Basics
Drug eruptions are common in the HIV-infected population because of the large number of medications taken by these patients. The most commonly implicated medications are sulfamethoxazole-trimethoprim, to which at least 60% of patients with AIDS develop an allergy, followed by the aminopenicillins.
When the drug allergy causes a typical morbilliform eruption, it is possible to continue the offending medication and treat the patient's symptoms with antihistamines and topical steroids. More serious drug eruptions are characterized by urticaria, mucosal involvement, target lesions, erythroderma, and tenderness of the skin. Any of these signs or symptoms requires prompt discontinuation of the offending medication.

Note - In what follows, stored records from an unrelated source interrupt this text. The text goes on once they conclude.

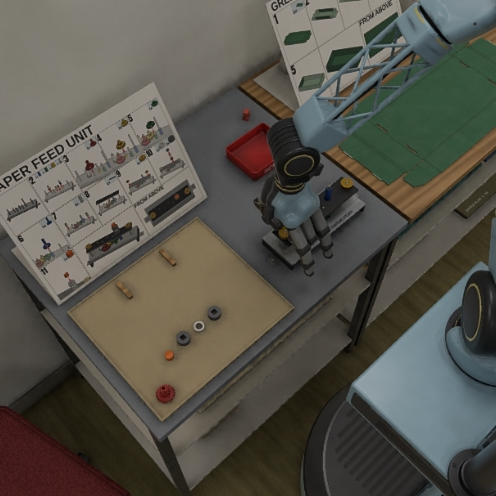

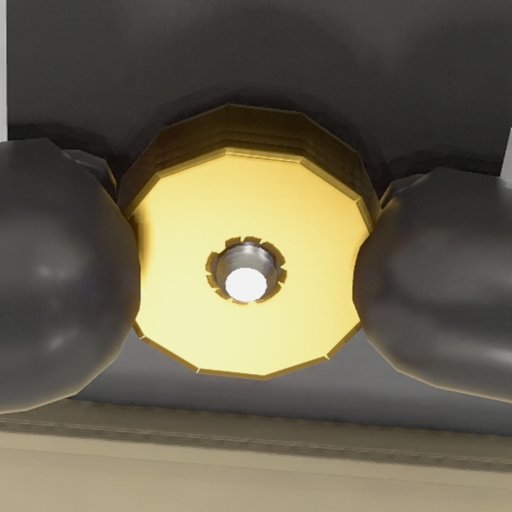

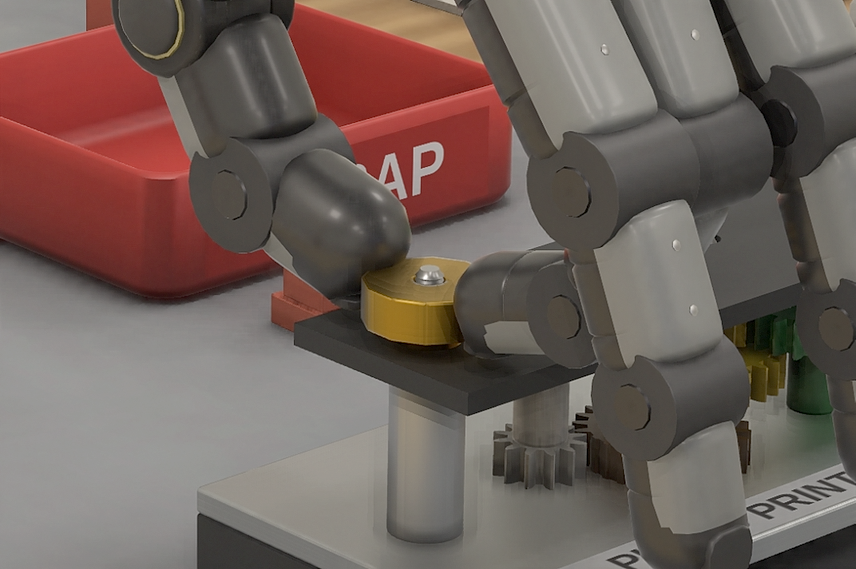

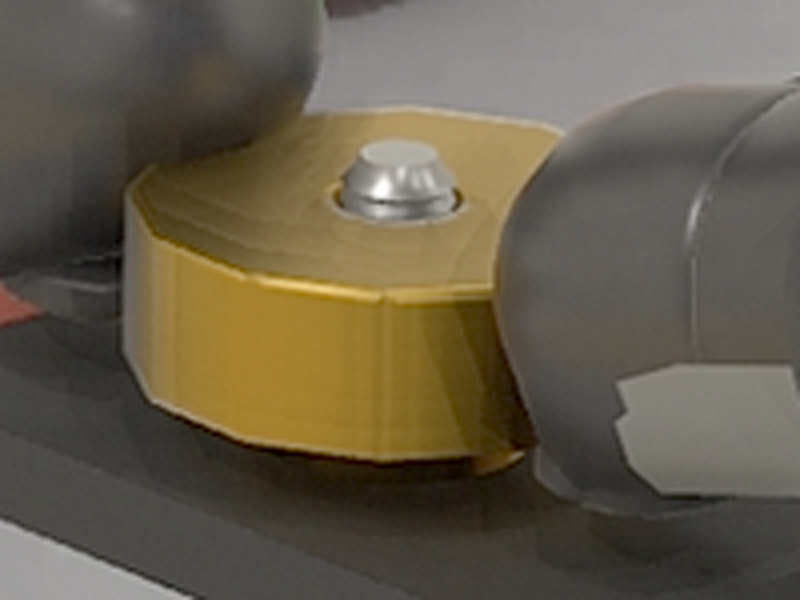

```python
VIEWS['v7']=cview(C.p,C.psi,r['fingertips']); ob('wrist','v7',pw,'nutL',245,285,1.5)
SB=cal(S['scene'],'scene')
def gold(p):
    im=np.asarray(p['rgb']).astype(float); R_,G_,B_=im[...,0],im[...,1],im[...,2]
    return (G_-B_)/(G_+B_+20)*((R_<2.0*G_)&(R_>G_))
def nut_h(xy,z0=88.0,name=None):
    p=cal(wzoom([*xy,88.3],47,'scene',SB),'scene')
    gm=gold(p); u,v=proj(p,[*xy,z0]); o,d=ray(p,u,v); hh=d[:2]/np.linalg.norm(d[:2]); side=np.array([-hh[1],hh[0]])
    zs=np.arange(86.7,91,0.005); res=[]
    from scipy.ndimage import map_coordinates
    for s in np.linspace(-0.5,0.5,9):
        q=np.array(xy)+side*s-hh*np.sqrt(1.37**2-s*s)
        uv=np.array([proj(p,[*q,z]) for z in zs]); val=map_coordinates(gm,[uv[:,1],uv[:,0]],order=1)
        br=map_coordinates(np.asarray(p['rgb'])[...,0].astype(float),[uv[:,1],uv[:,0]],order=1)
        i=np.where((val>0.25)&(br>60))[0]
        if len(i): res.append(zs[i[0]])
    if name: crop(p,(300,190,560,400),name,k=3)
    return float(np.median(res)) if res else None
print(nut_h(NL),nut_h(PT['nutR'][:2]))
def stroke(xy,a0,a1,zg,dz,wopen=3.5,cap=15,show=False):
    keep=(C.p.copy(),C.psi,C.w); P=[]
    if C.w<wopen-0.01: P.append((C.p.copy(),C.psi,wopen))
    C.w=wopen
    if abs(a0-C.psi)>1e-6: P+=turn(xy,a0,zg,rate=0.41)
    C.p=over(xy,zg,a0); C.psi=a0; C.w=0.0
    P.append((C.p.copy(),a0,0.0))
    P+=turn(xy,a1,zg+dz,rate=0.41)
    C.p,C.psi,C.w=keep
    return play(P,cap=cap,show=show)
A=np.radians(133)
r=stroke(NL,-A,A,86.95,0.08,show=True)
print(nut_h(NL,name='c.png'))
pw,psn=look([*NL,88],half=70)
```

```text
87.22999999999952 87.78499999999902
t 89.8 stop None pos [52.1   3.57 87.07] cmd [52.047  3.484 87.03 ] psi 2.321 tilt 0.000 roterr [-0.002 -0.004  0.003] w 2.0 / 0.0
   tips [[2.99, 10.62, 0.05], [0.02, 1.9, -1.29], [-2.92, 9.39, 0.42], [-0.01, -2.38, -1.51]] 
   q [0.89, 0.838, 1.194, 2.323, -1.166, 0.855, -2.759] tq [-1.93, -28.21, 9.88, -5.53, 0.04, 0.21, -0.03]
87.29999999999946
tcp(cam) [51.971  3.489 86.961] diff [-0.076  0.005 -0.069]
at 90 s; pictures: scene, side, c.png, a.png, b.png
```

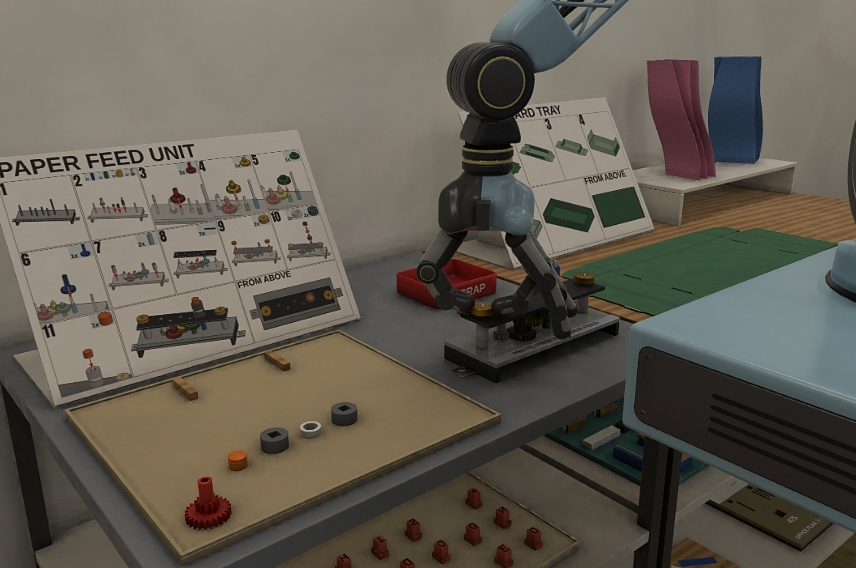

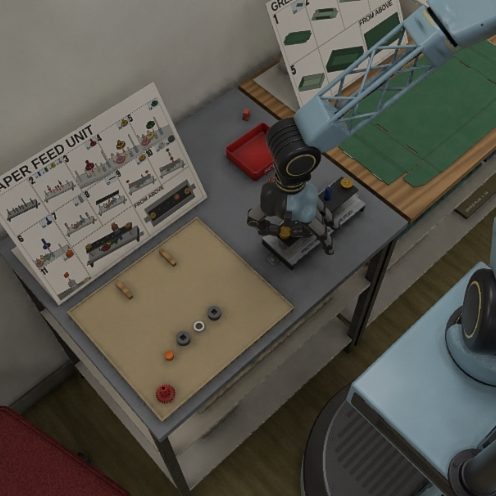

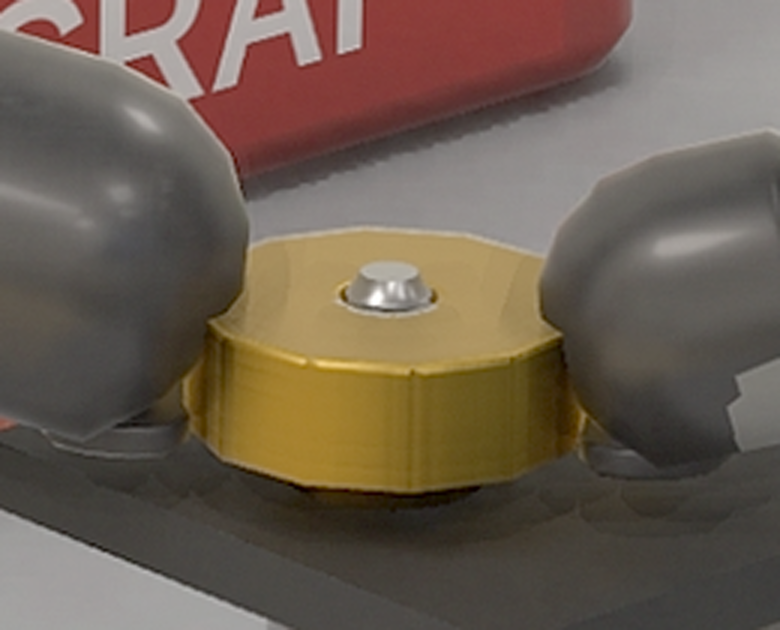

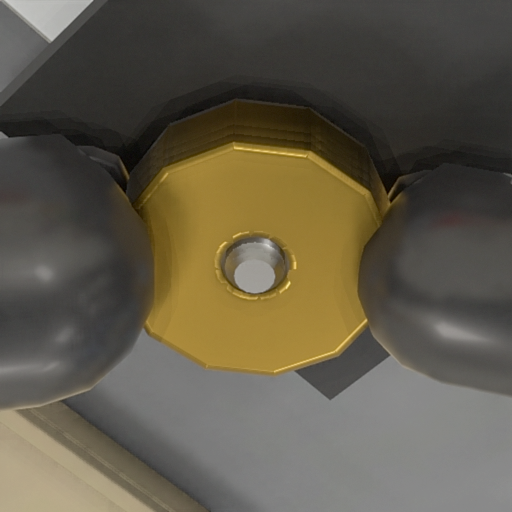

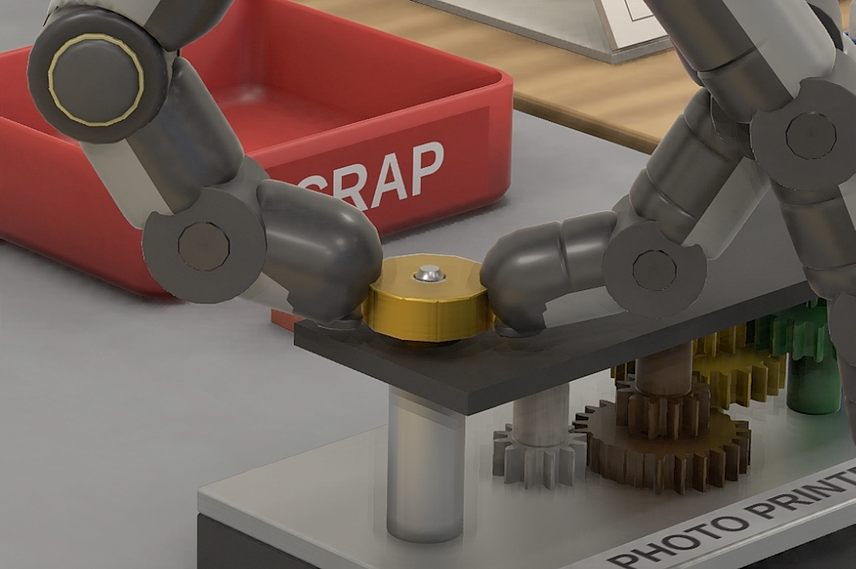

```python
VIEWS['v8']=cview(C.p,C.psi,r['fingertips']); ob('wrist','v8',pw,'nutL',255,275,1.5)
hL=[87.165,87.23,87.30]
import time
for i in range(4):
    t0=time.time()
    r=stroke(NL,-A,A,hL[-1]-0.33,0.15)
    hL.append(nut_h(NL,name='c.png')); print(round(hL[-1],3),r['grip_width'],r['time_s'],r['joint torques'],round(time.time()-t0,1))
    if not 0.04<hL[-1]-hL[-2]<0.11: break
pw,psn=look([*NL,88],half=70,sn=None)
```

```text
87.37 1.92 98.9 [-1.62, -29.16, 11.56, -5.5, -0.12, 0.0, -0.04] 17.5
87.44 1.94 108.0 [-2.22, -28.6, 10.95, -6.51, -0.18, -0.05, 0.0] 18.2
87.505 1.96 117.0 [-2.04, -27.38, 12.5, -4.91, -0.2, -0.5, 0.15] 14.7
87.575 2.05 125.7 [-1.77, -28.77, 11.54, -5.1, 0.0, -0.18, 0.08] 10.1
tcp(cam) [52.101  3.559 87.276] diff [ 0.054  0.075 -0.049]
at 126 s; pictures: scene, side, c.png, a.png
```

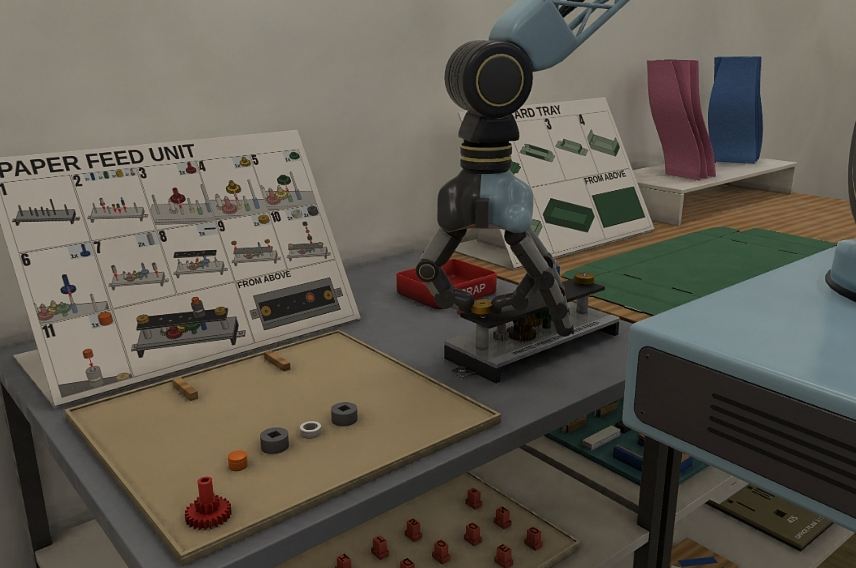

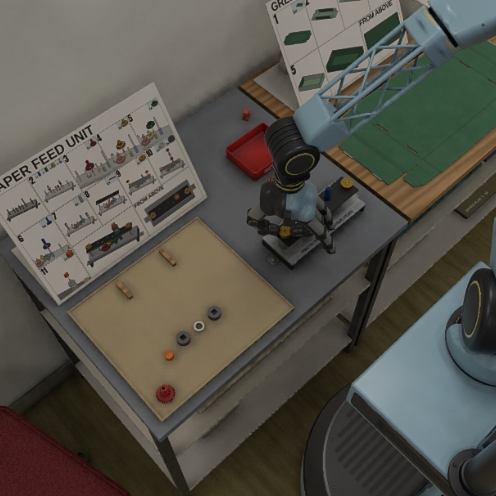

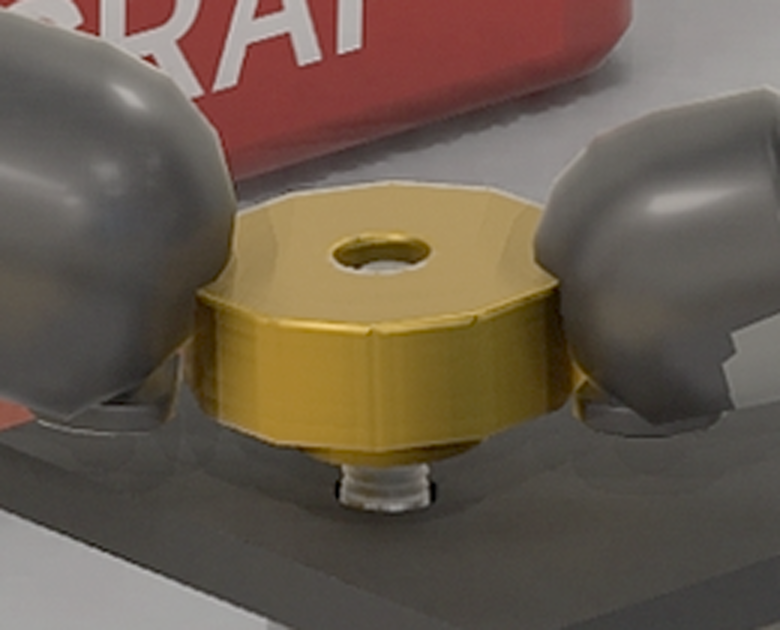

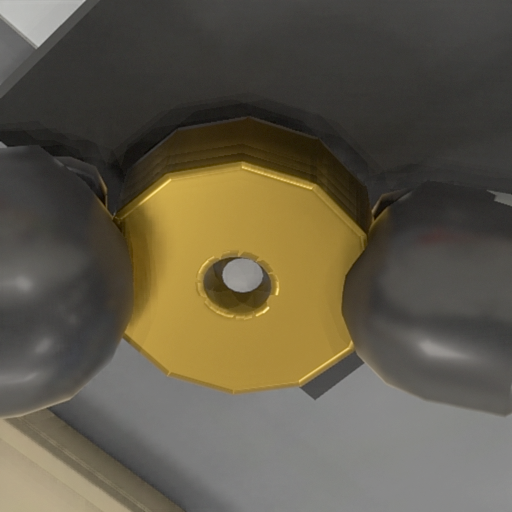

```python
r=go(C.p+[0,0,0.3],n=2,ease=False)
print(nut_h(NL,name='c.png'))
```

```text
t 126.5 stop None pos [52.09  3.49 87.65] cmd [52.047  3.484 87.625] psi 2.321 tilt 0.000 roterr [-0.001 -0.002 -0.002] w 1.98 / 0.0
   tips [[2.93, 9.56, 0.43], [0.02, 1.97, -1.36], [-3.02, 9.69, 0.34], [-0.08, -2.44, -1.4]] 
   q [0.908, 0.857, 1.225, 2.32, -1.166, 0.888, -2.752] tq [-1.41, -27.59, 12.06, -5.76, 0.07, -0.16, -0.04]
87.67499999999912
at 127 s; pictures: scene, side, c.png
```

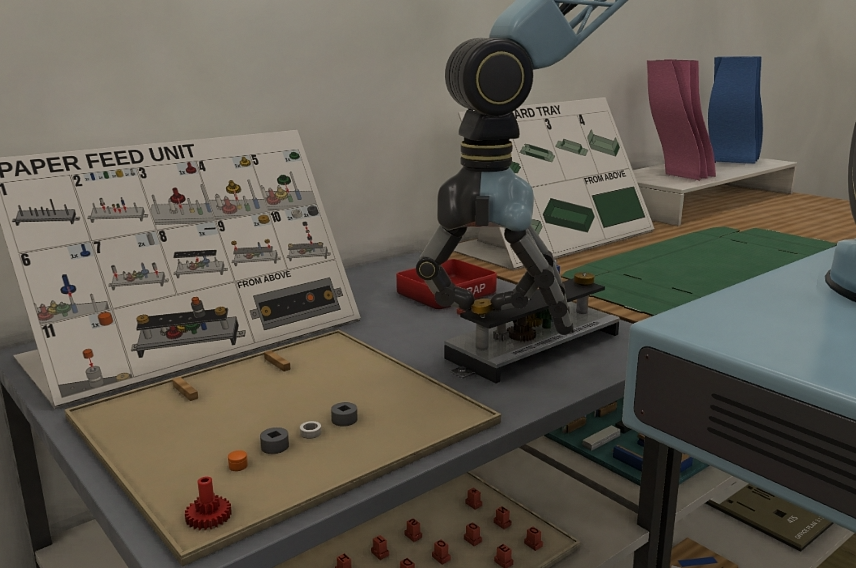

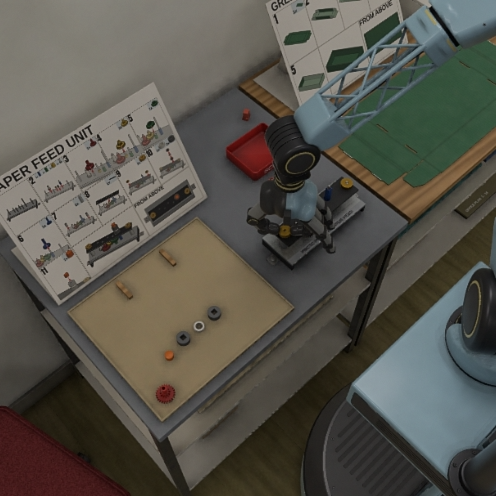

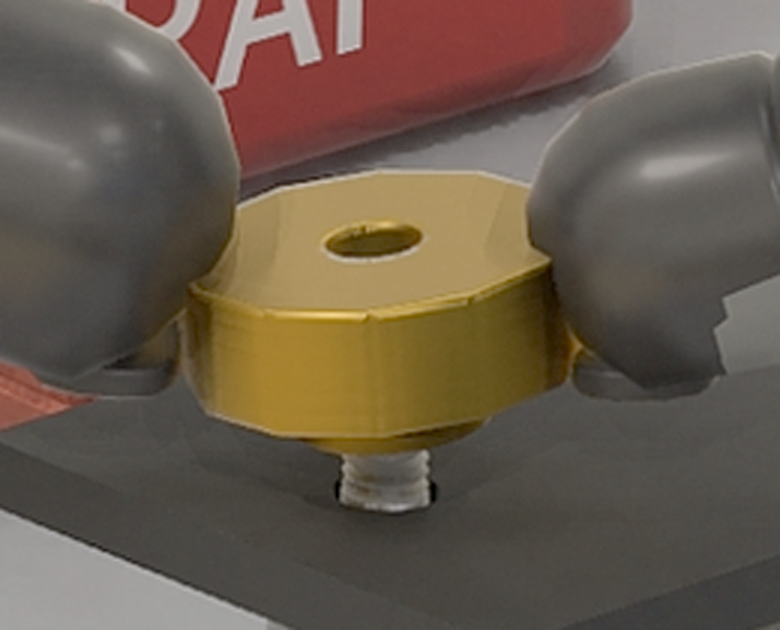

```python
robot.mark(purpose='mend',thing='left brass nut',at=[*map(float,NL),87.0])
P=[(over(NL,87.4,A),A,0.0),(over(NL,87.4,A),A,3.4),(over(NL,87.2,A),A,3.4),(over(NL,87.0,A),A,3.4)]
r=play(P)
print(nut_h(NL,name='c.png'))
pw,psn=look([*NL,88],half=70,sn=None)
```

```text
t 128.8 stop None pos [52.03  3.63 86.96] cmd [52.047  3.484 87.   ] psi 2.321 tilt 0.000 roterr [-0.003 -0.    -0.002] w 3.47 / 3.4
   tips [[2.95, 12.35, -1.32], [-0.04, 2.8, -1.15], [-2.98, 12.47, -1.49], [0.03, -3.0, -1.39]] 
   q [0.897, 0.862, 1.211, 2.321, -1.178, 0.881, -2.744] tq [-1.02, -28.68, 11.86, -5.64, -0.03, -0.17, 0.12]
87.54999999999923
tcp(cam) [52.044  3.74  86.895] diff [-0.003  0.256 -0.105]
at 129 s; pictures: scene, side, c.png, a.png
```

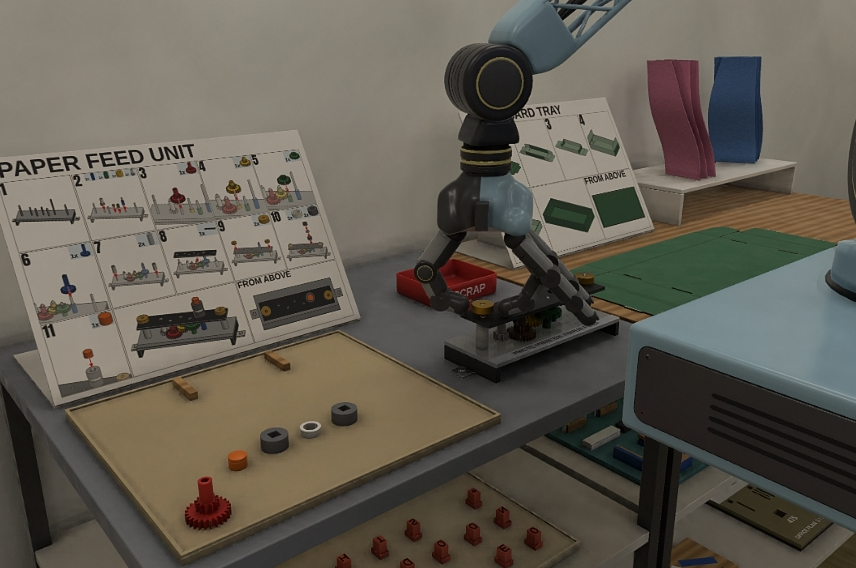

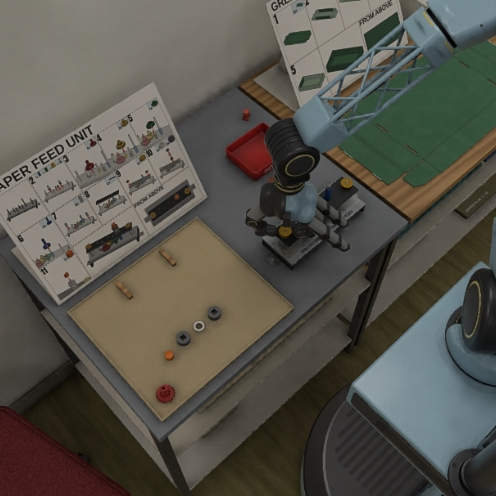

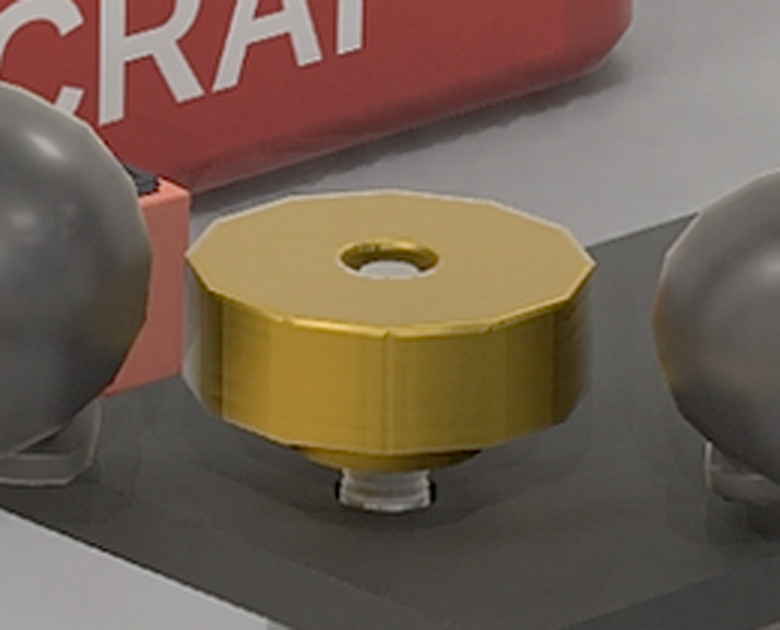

Mucosal involvement and target lesions are indicative of erythema multiforme or Stevens-Johnson syndrome, whereas erythroderma and skin tenderness are seen in toxic epidermal necrolysis. The non-nucleoside reverse transcriptase inhibitor nevirapine has been associated with severe cases of Stevens-Johnson syndrome. For a complete discussion of drug eruptions, see Chapter 26: Adverse Cutaneous Drug Eruptions.
Basics
Pruritus is a common and troubling symptom in HIV-infected patients. It often has a multifactorial origin.
Many patients use antibacterial or deodorant soaps with the mistaken belief that these will decrease the risk for infection. In fact, these soaps dry the skin and make the patients itchy and more susceptible to cutaneous infection because of the excoriations that results.
Patients may become itchy because of subclinical drug eruptions or as a medication-related side effect.
Patients may be colonized with Staphylococcus aureus, which is known to be a cause of pruritus in HIV-infected patients.